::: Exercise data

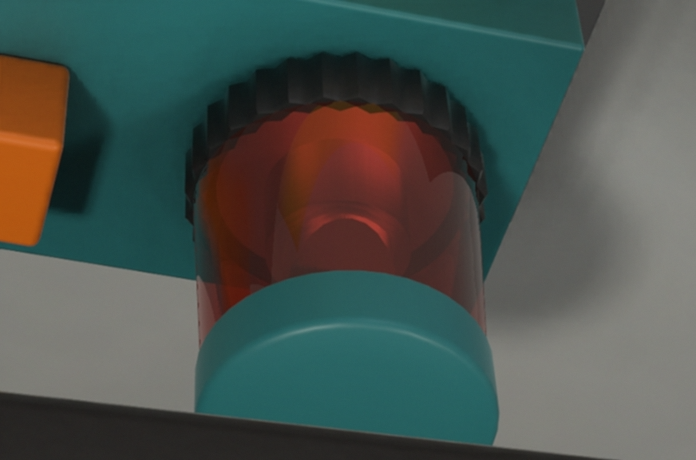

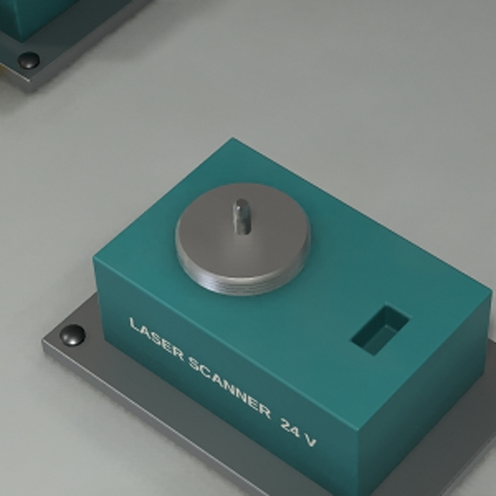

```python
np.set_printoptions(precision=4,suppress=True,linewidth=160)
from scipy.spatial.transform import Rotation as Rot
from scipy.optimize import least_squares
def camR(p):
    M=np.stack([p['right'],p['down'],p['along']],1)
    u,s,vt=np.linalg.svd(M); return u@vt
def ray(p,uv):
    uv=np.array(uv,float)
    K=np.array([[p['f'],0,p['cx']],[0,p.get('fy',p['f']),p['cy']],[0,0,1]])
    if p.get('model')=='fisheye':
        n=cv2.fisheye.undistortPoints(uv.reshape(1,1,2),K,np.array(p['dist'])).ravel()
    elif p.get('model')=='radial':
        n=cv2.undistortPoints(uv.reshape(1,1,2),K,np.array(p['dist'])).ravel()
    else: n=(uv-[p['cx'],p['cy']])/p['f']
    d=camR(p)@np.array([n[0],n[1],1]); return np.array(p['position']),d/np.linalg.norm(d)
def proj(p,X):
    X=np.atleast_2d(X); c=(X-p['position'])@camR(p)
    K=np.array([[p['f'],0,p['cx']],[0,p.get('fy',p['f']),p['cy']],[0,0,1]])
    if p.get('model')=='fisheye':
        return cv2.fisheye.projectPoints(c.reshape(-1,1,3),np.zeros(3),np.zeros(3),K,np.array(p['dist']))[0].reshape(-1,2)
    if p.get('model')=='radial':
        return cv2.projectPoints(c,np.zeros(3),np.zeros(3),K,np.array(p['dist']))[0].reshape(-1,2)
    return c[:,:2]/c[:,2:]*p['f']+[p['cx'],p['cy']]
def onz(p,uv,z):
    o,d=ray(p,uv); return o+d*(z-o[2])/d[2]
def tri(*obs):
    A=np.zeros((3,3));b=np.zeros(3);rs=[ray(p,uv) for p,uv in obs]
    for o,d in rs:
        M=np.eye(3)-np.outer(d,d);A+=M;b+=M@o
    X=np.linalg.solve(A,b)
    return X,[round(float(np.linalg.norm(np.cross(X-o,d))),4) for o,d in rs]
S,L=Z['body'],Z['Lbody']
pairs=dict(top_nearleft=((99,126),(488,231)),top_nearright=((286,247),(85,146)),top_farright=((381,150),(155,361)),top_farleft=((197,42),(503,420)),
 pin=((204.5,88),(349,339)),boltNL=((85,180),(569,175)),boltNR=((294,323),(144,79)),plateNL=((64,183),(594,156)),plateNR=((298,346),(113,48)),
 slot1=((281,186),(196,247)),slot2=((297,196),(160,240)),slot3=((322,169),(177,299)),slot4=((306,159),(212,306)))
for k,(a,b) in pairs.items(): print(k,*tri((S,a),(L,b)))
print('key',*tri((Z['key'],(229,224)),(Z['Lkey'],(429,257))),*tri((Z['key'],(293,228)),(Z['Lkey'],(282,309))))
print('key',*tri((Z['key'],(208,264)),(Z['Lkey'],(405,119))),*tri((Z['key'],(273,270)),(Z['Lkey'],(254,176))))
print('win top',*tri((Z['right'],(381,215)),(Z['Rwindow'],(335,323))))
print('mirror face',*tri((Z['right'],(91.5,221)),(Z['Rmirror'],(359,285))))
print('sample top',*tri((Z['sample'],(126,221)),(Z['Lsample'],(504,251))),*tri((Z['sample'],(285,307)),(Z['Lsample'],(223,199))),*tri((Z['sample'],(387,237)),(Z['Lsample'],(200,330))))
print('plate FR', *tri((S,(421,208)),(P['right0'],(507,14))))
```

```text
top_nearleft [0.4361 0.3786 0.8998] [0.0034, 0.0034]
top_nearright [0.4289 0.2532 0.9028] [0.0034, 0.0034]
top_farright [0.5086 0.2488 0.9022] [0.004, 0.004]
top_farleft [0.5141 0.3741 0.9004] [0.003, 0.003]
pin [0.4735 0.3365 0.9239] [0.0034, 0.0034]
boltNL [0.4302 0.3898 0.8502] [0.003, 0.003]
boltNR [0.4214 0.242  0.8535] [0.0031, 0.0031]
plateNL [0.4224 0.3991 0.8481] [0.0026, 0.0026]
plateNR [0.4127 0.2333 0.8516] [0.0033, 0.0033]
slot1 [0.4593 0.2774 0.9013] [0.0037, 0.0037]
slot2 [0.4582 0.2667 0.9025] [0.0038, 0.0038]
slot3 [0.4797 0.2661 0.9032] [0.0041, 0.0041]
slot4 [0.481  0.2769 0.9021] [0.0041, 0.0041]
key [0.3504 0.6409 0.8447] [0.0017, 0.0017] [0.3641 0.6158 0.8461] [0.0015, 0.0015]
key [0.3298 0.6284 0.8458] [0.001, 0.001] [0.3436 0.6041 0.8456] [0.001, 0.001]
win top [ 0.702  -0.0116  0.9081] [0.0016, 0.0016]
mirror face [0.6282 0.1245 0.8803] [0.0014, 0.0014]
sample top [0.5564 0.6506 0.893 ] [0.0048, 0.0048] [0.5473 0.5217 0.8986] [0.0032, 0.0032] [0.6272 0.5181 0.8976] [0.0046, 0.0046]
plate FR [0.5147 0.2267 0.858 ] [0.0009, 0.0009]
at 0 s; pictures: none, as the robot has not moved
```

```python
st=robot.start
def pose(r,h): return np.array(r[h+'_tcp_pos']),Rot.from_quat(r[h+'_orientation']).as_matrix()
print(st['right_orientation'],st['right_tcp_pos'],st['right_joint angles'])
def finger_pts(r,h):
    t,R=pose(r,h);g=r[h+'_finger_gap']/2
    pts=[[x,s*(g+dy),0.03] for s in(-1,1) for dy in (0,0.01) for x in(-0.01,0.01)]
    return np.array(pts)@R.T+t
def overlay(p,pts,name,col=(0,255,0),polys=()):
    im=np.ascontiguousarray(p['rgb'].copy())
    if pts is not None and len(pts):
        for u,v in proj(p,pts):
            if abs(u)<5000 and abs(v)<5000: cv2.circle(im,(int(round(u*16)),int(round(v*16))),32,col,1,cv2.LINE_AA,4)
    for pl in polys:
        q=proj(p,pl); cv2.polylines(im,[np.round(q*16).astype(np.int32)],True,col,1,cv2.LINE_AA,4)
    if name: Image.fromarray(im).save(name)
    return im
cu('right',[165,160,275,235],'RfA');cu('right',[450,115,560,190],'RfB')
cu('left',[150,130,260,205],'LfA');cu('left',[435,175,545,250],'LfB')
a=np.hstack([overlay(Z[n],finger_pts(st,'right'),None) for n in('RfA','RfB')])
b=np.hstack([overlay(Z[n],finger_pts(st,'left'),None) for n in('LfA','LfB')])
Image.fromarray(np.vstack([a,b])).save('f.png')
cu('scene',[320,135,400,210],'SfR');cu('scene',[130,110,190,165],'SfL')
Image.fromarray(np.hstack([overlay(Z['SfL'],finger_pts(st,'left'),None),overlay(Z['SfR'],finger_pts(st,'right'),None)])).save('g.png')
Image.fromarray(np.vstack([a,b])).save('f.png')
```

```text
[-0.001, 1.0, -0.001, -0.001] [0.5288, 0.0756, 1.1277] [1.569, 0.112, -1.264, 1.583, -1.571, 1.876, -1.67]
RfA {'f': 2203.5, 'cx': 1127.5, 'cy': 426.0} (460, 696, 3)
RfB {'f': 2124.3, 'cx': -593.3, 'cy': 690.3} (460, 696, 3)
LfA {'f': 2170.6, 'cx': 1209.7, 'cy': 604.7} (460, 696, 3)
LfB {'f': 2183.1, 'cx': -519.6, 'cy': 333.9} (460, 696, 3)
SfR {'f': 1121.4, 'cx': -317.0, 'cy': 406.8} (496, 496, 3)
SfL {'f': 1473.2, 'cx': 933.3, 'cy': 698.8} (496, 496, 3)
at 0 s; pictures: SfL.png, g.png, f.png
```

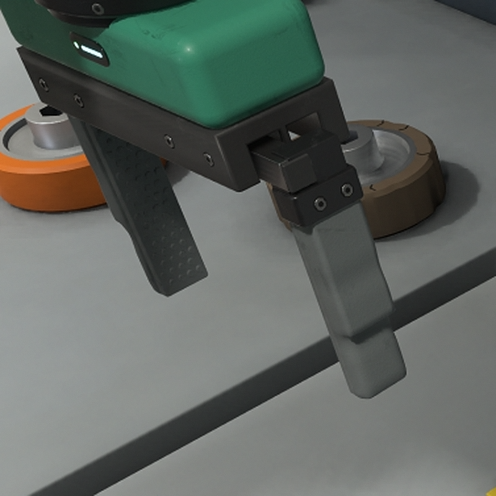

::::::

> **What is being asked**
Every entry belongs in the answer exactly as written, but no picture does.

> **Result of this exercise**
```python
np.set_printoptions(precision=4,suppress=True,linewidth=160)
from scipy.spatial.transform import Rotation as Rot
from scipy.optimize import least_squares
def camR(p):
    M=np.stack([p['right'],p['down'],p['along']],1)
    u,s,vt=np.linalg.svd(M); return u@vt
def ray(p,uv):
    uv=np.array(uv,float)
    K=np.array([[p['f'],0,p['cx']],[0,p.get('fy',p['f']),p['cy']],[0,0,1]])
    if p.get('model')=='fisheye':
        n=cv2.fisheye.undistortPoints(uv.reshape(1,1,2),K,np.array(p['dist'])).ravel()
    elif p.get('model')=='radial':
        n=cv2.undistortPoints(uv.reshape(1,1,2),K,np.array(p['dist'])).ravel()
    else: n=(uv-[p['cx'],p['cy']])/p['f']
    d=camR(p)@np.array([n[0],n[1],1]); return np.array(p['position']),d/np.linalg.norm(d)
def proj(p,X):
    X=np.atleast_2d(X); c=(X-p['position'])@camR(p)
    K=np.array([[p['f'],0,p['cx']],[0,p.get('fy',p['f']),p['cy']],[0,0,1]])
    if p.get('model')=='fisheye':
        return cv2.fisheye.projectPoints(c.reshape(-1,1,3),np.zeros(3),np.zeros(3),K,np.array(p['dist']))[0].reshape(-1,2)
    if p.get('model')=='radial':
        return cv2.projectPoints(c,np.zeros(3),np.zeros(3),K,np.array(p['dist']))[0].reshape(-1,2)
    return c[:,:2]/c[:,2:]*p['f']+[p['cx'],p['cy']]
def onz(p,uv,z):
    o,d=ray(p,uv); return o+d*(z-o[2])/d[2]
def tri(*obs):
    A=np.zeros((3,3));b=np.zeros(3);rs=[ray(p,uv) for p,uv in obs]
    for o,d in rs:
        M=np.eye(3)-np.outer(d,d);A+=M;b+=M@o
    X=np.linalg.solve(A,b)
    return X,[round(float(np.linalg.norm(np.cross(X-o,d))),4) for o,d in rs]
S,L=Z['body'],Z['Lbody']
pairs=dict(top_nearleft=((99,126),(488,231)),top_nearright=((286,247),(85,146)),top_farright=((381,150),(155,361)),top_farleft=((197,42),(503,420)),
 pin=((204.5,88),(349,339)),boltNL=((85,180),(569,175)),boltNR=((294,323),(144,79)),plateNL=((64,183),(594,156)),plateNR=((298,346),(113,48)),
 slot1=((281,186),(196,247)),slot2=((297,196),(160,240)),slot3=((322,169),(177,299)),slot4=((306,159),(212,306)))
for k,(a,b) in pairs.items(): print(k,*tri((S,a),(L,b)))
print('key',*tri((Z['key'],(229,224)),(Z['Lkey'],(429,257))),*tri((Z['key'],(293,228)),(Z['Lkey'],(282,309))))
print('key',*tri((Z['key'],(208,264)),(Z['Lkey'],(405,119))),*tri((Z['key'],(273,270)),(Z['Lkey'],(254,176))))
print('win top',*tri((Z['right'],(381,215)),(Z['Rwindow'],(335,323))))
print('mirror face',*tri((Z['right'],(91.5,221)),(Z['Rmirror'],(359,285))))
print('sample top',*tri((Z['sample'],(126,221)),(Z['Lsample'],(504,251))),*tri((Z['sample'],(285,307)),(Z['Lsample'],(223,199))),*tri((Z['sample'],(387,237)),(Z['Lsample'],(200,330))))
print('plate FR', *tri((S,(421,208)),(P['right0'],(507,14))))
```

```text
top_nearleft [0.4361 0.3786 0.8998] [0.0034, 0.0034]
top_nearright [0.4289 0.2532 0.9028] [0.0034, 0.0034]
top_farright [0.5086 0.2488 0.9022] [0.004, 0.004]
top_farleft [0.5141 0.3741 0.9004] [0.003, 0.003]
pin [0.4735 0.3365 0.9239] [0.0034, 0.0034]
boltNL [0.4302 0.3898 0.8502] [0.003, 0.003]
boltNR [0.4214 0.242  0.8535] [0.0031, 0.0031]
plateNL [0.4224 0.3991 0.8481] [0.0026, 0.0026]
plateNR [0.4127 0.2333 0.8516] [0.0033, 0.0033]
slot1 [0.4593 0.2774 0.9013] [0.0037, 0.0037]
slot2 [0.4582 0.2667 0.9025] [0.0038, 0.0038]
slot3 [0.4797 0.2661 0.9032] [0.0041, 0.0041]
slot4 [0.481  0.2769 0.9021] [0.0041, 0.0041]
key [0.3504 0.6409 0.8447] [0.0017, 0.0017] [0.3641 0.6158 0.8461] [0.0015, 0.0015]
key [0.3298 0.6284 0.8458] [0.001, 0.001] [0.3436 0.6041 0.8456] [0.001, 0.001]
win top [ 0.702  -0.0116  0.9081] [0.0016, 0.0016]
mirror face [0.6282 0.1245 0.8803] [0.0014, 0.0014]
sample top [0.5564 0.6506 0.893 ] [0.0048, 0.0048] [0.5473 0.5217 0.8986] [0.0032, 0.0032] [0.6272 0.5181 0.8976] [0.0046, 0.0046]
plate FR [0.5147 0.2267 0.858 ] [0.0009, 0.0009]
at 0 s; pictures: none, as the robot has not moved
```

```python
st=robot.start
def pose(r,h): return np.array(r[h+'_tcp_pos']),Rot.from_quat(r[h+'_orientation']).as_matrix()
print(st['right_orientation'],st['right_tcp_pos'],st['right_joint angles'])
def finger_pts(r,h):
    t,R=pose(r,h);g=r[h+'_finger_gap']/2
    pts=[[x,s*(g+dy),0.03] for s in(-1,1) for dy in (0,0.01) for x in(-0.01,0.01)]
    return np.array(pts)@R.T+t
def overlay(p,pts,name,col=(0,255,0),polys=()):
    im=np.ascontiguousarray(p['rgb'].copy())
    if pts is not None and len(pts):
        for u,v in proj(p,pts):
            if abs(u)<5000 and abs(v)<5000: cv2.circle(im,(int(round(u*16)),int(round(v*16))),32,col,1,cv2.LINE_AA,4)
    for pl in polys:
        q=proj(p,pl); cv2.polylines(im,[np.round(q*16).astype(np.int32)],True,col,1,cv2.LINE_AA,4)
    if name: Image.fromarray(im).save(name)
    return im
cu('right',[165,160,275,235],'RfA');cu('right',[450,115,560,190],'RfB')
cu('left',[150,130,260,205],'LfA');cu('left',[435,175,545,250],'LfB')
a=np.hstack([overlay(Z[n],finger_pts(st,'right'),None) for n in('RfA','RfB')])
b=np.hstack([overlay(Z[n],finger_pts(st,'left'),None) for n in('LfA','LfB')])
Image.fromarray(np.vstack([a,b])).save('f.png')
cu('scene',[320,135,400,210],'SfR');cu('scene',[130,110,190,165],'SfL')
Image.fromarray(np.hstack([overlay(Z['SfL'],finger_pts(st,'left'),None),overlay(Z['SfR'],finger_pts(st,'right'),None)])).save('g.png')
Image.fromarray(np.vstack([a,b])).save('f.png')
```

```text
[-0.001, 1.0, -0.001, -0.001] [0.5288, 0.0756, 1.1277] [1.569, 0.112, -1.264, 1.583, -1.571, 1.876, -1.67]
RfA {'f': 2203.5, 'cx': 1127.5, 'cy': 426.0} (460, 696, 3)
RfB {'f': 2124.3, 'cx': -593.3, 'cy': 690.3} (460, 696, 3)
LfA {'f': 2170.6, 'cx': 1209.7, 'cy': 604.7} (460, 696, 3)
LfB {'f': 2183.1, 'cx': -519.6, 'cy': 333.9} (460, 696, 3)
SfR {'f': 1121.4, 'cx': -317.0, 'cy': 406.8} (496, 496, 3)
SfL {'f': 1473.2, 'cx': 933.3, 'cy': 698.8} (496, 496, 3)
at 0 s; pictures: SfL.png, g.png, f.png
```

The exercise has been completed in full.